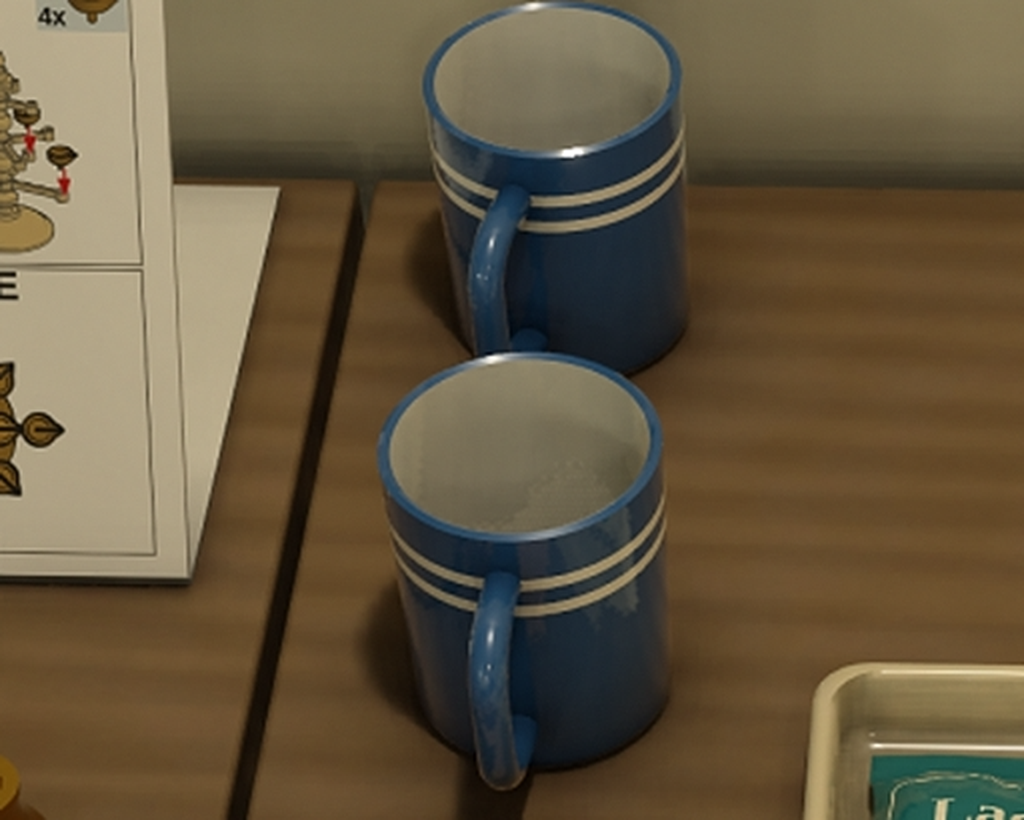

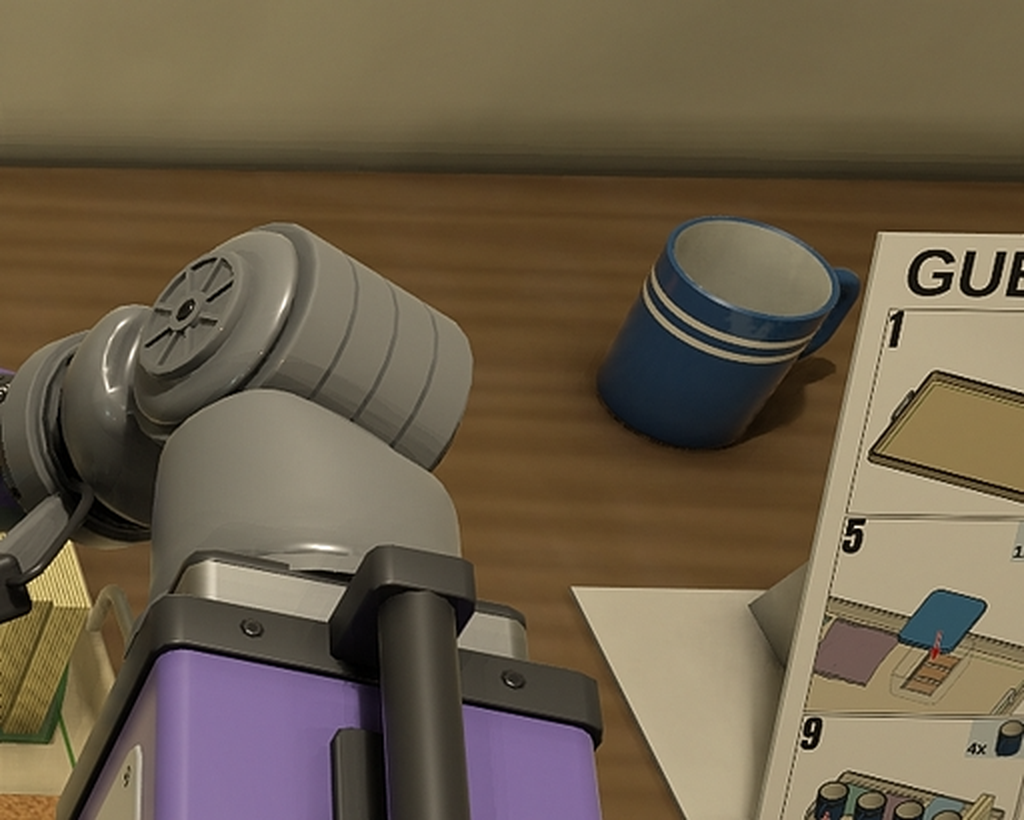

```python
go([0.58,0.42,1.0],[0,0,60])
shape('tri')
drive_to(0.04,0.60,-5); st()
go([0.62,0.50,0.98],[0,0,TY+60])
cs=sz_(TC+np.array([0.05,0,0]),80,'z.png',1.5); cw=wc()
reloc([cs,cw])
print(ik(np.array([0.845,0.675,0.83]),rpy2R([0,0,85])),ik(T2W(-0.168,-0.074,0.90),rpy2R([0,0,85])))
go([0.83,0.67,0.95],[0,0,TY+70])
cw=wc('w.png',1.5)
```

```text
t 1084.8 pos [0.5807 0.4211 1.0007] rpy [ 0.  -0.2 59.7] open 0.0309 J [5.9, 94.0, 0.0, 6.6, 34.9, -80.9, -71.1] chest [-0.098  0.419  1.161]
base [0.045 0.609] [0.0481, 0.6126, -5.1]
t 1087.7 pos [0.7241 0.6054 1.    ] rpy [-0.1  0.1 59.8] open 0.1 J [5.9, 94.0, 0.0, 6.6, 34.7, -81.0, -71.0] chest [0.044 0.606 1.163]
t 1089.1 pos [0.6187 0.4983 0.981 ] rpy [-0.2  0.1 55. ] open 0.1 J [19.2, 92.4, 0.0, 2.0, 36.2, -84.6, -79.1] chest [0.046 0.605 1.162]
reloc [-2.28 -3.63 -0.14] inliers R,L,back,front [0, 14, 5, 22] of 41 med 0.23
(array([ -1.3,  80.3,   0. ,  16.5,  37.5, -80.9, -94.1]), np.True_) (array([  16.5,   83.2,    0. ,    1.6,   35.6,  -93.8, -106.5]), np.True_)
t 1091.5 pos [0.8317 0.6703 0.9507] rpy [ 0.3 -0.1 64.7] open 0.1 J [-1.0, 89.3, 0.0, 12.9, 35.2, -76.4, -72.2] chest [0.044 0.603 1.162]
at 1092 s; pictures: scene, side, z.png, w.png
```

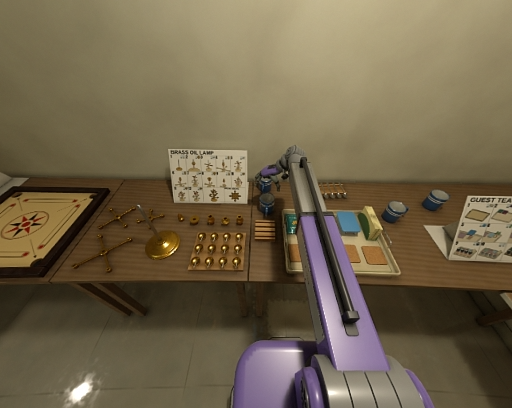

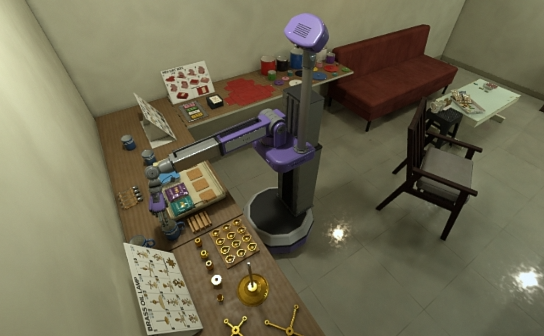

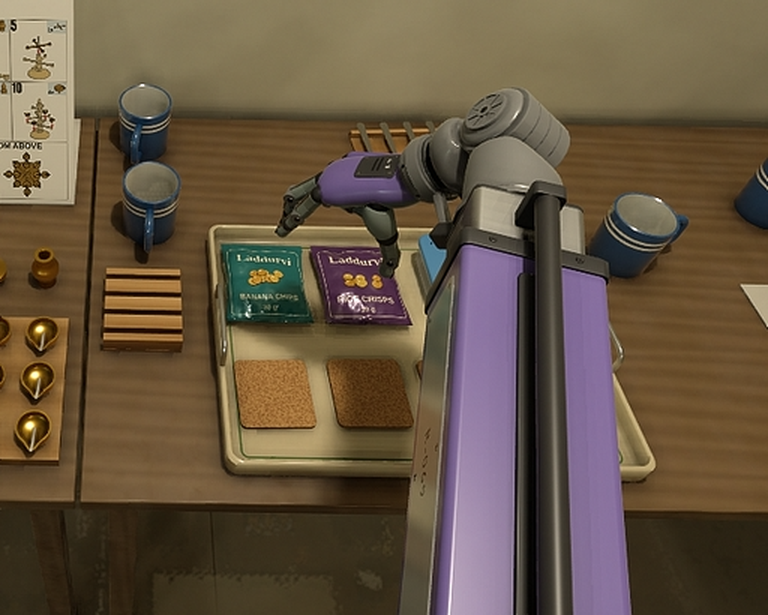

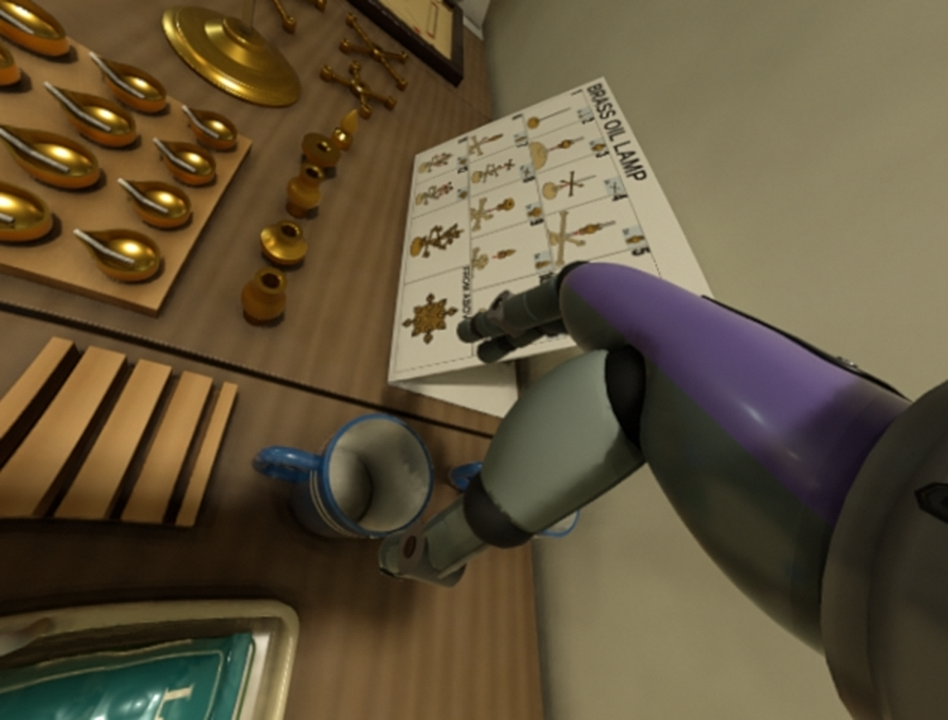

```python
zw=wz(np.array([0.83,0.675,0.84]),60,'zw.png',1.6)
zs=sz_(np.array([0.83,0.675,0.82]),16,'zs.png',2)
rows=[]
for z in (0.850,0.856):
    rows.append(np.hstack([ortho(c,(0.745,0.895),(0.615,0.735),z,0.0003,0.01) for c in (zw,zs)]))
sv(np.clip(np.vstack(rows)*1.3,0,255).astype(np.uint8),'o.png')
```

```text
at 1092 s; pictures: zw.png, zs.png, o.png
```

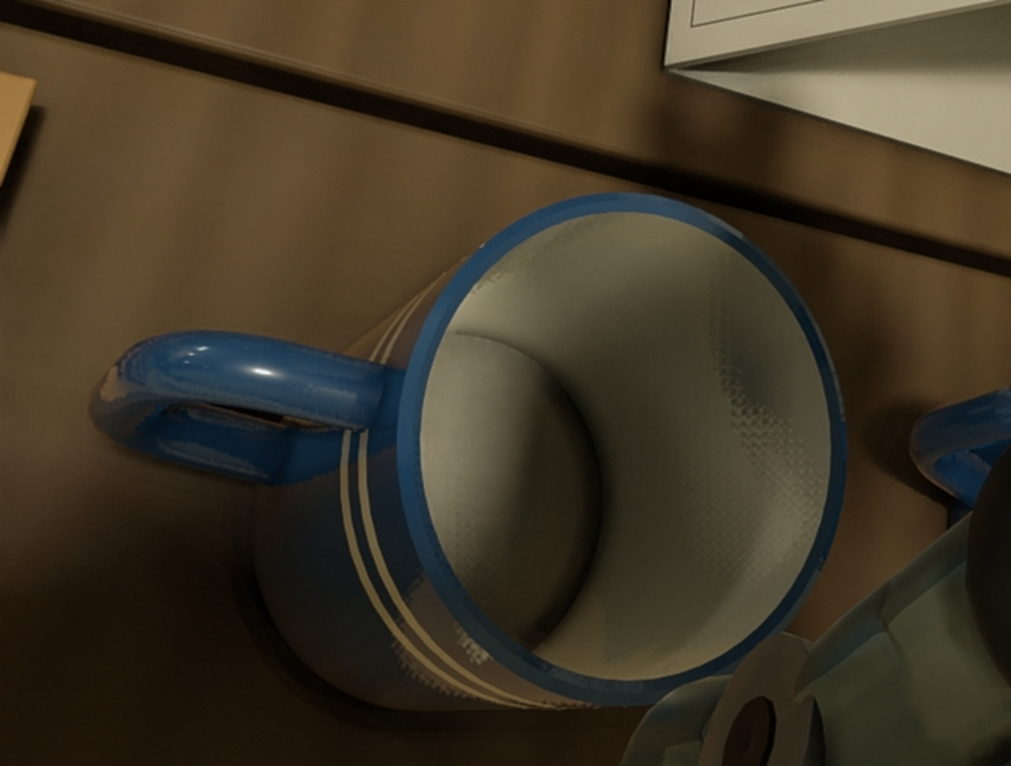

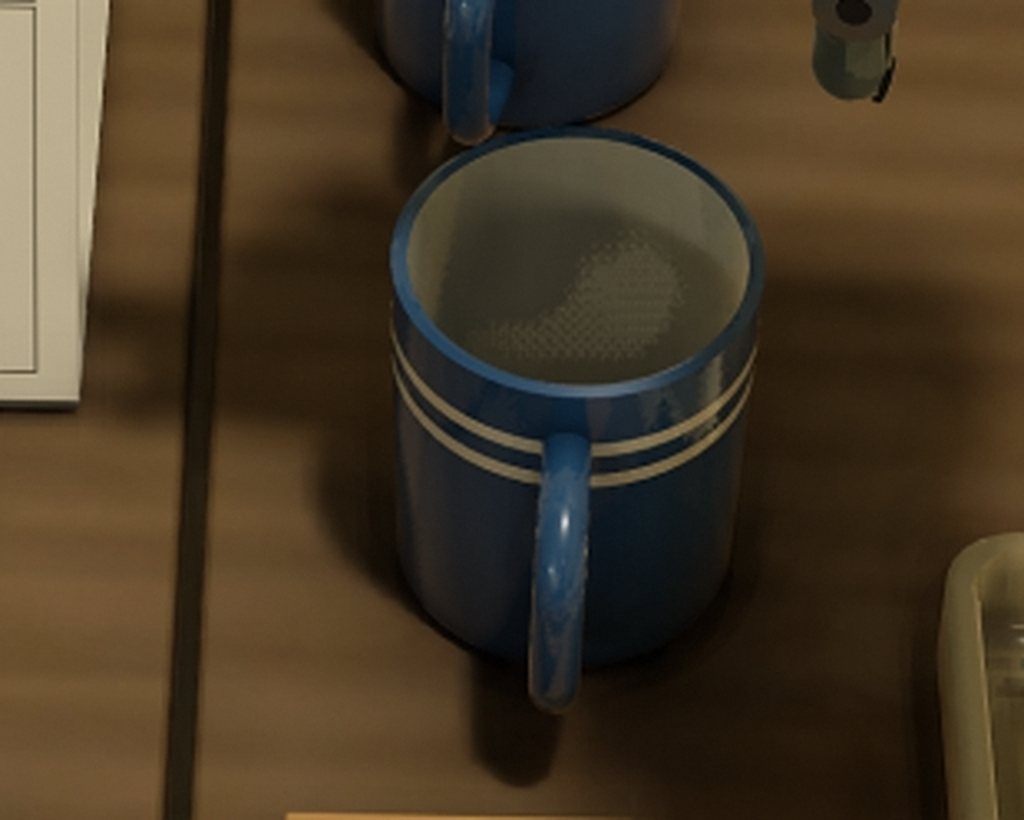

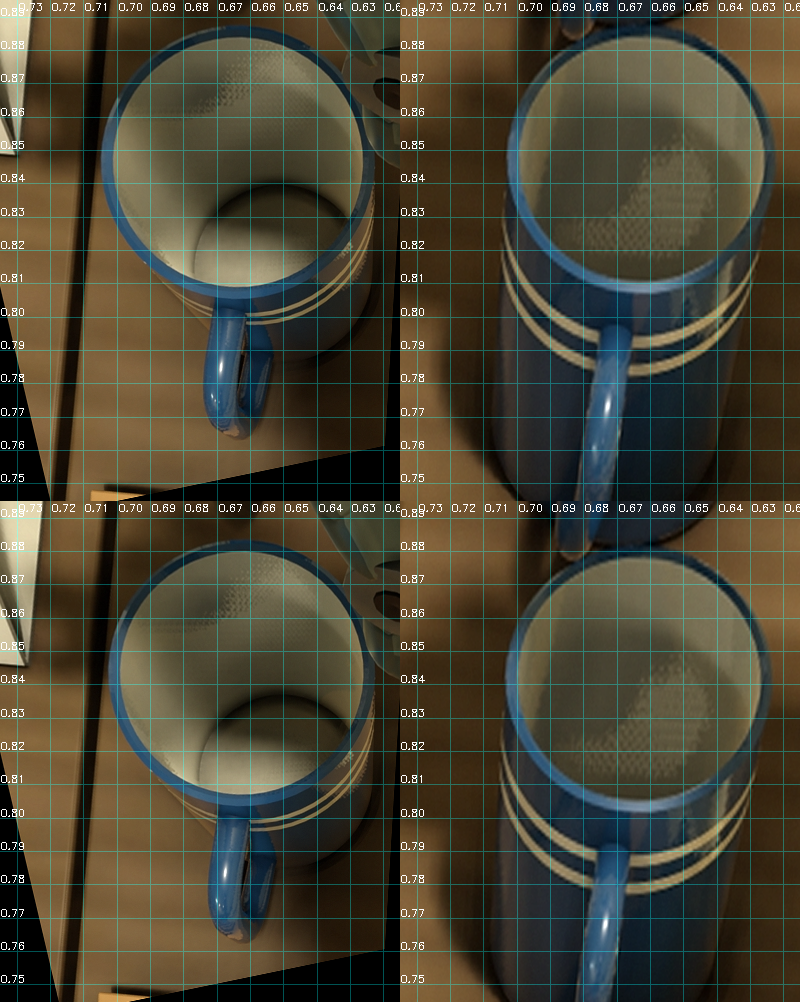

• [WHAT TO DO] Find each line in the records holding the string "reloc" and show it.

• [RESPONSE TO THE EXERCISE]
reloc([cs,cw])
reloc [-2.28 -3.63 -0.14] inliers R,L,back,front [0, 14, 5, 22] of 41 med 0.23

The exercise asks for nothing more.